Primary body part injured (8 options):

  • Head: if narrative includes head, skull, occipital or scalp for body part injured, or specifies concussion, cerebral injury, closed head injury, subdural hematoma, or intracranial or subarachnoid hemorrhage.

  • Face: if narrative includes other parts of the head and face including eye, ear, face, nose, teeth, mouth, chin.

  • Upper extremity: if narrative includes shoulder, rotator cuff injury, clavicle injury, upper arm, lower arm, elbow, wrist, hand, fingers.

  • Lower extremity: if narrative includes injury to upper leg, thigh, knee, lower leg, ankle, foot, toes.

  • Upper trunk: if narrative includes abdomen, chest, trunk, lower trunk with no specific mention of hip/pelvis/back.

  • Hip and pelvis: if narrative specifies hip injury, femoral neck injury, injury to pelvis, pubic region, urogenital injuries, buttocks, ischium, sacrum, or coccyx.

  • Back and spine: if narrative includes back, lower back, neck (cervical spine), and spinal injuries including thoracic, lumbar, spinal cord injuries or vertebral column injuries.

  • Unknown: for narratives that do not sufficiently describe body part injured or in cases of multiple injury sites when unable to identify which is most severe.

    Note: For narratives that contain multiple injury sites, we coded for the most severe injury type.

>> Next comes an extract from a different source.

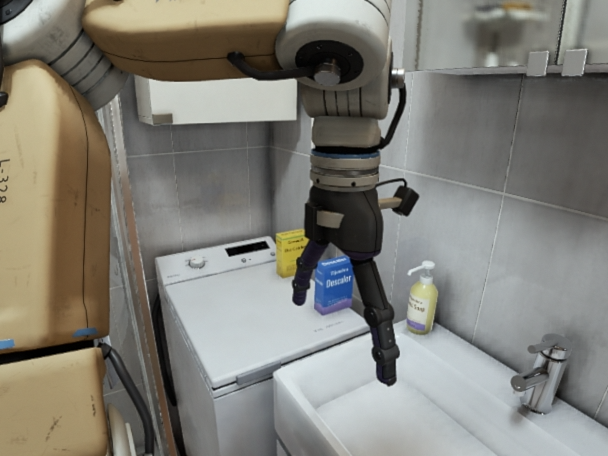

  • If the narrative contained both rib fracture and spine fracture, spine fracture was considered most severe.

  • If the narrative contained both hip and spine fractures, spine fracture was considered most severe.

  • If the injury reported included a complex fracture to a body part and a simple fracture to another body part, the complex fracture location was considered most severe.

Footnotes

The Journal of Safety Research has partnered with the Office of the Associate Director for Science, Division of Injury Prevention, National Center for Injury Prevention and Control at the CDC in Atlanta, Georgia, USA, to briefly report on some of the latest findings in the research community. This report is the 62nd in a series of “From the CDC” articles on injury prevention.

Declaration of interest

None.

Publisher's Disclaimer: Disclaimer

The findings and conclusions in this report are those of the authors and do not necessarily represent the official position of the Centers for Disease Control and Prevention.